423. По–видимому, «голубель» — неологизм С.Есенина. В 1916 году им подготовлен к печати стихотворный сборник «Голубень». Имеется и стихотворение «Голубель», датируемое 18 января 1917 года — днем передачи поэтом рукописи в петроградский «Ежемесячный журнал».
424. Термины «фонема», «морфема» и «семема» употребляются у Флоренского в значениях, отличных от терминологического обихода современной лингвистики (в котором все три слова обозначают неразложимые «атомы» речи в ее звуковом, грамматическом и смысловом аспектах). Для Флоренского, как и для Шпета («Эстетические фрагменты», II, Пг., 1923) или для А.Ф.Лосева («Философия имени», М., 1927), «фонема» — это целостный звуковой облик слова (по дефиниции Лосева — «определенная совокупность <…> членораздельных звуков, произносимых человеческим голосом, определенная объединенность их в цельные и законченные группы». См. «Философия имени», стр. 33); соответственно употребляются и оба других термина.

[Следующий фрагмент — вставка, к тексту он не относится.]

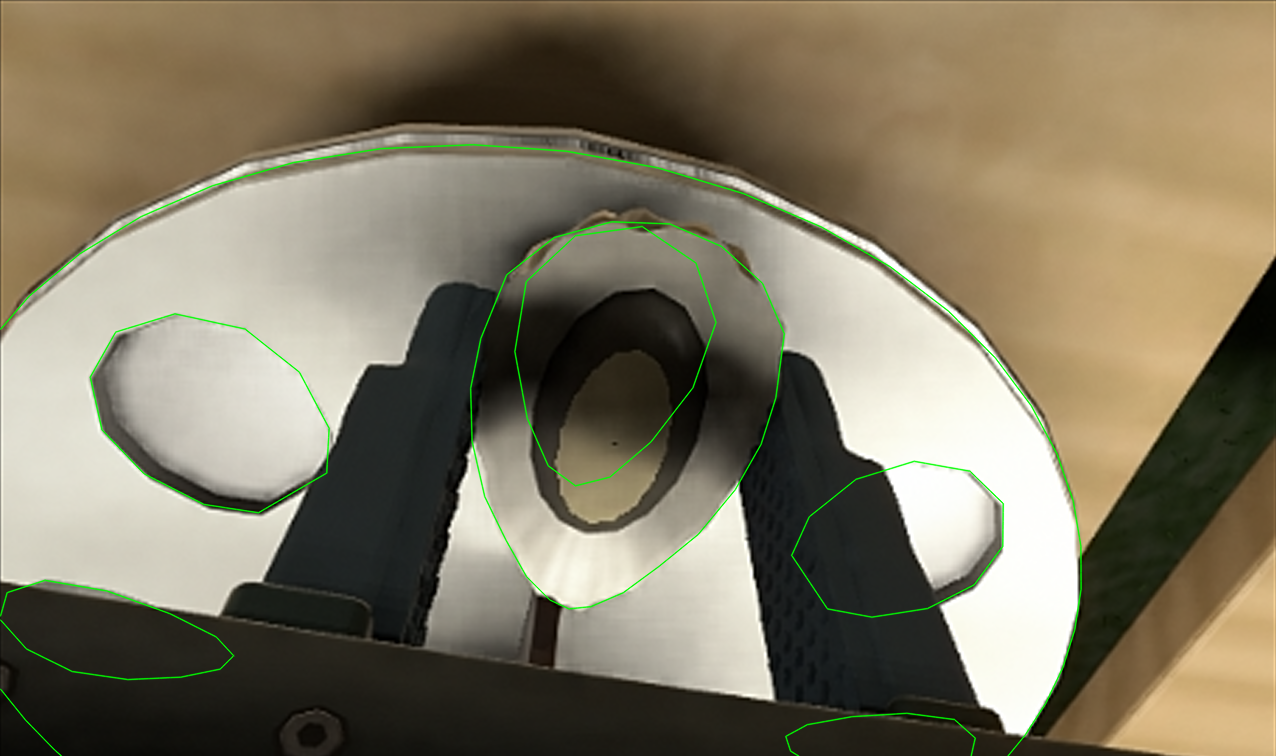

425. Автор разнимает слово на его составные части, допытываясь от него его подноготной, восстанавливая его стершийся, изначальный смысл (примерно так, как это в более позднюю эпоху делает со словами своего языка М.Хайдеггер). Конечно, «изначальный смысль рекомендуется понимать не чересчур буквально — и для русского и для немецкого мыслителя искомым является отнюдь не временная, не историческая, не генетическая, но смысловая «изначальность» слова: такое начало, которого, если угодно, никогда не было, но которое всегда есть, есть как «первоначало», как principum («принцип»). Этот же тип отношения к слову можно встретить у некоторых поэтов XX в.: и для них «изначальность» есть никоим образом не прошлое, но скорее будущее (исток как цель). Все это необходимо помнить при подходе Флоренского к этимологизированию. Впрочем, русское слово «предмет» чисто исторически есть, как известно, словообрвзовательная калька позднелатинского схоластического термина ob–jectum (objectum oculo — «пред–брошенное оку», т.е. извне предлежащее, «кинутое на потребу» созерцанию, как иное ему). В немецком языке с XVII в. укореняется применяющееся до сих пор соответствие objectum — Gegen–stand (буквально «противостоящее», ср. у Флоренского: «ставится предметно»); однако еще Г.Е.Лессинг пользовался более старой калькой Gegen–vurf, сохраняющей образ «метания».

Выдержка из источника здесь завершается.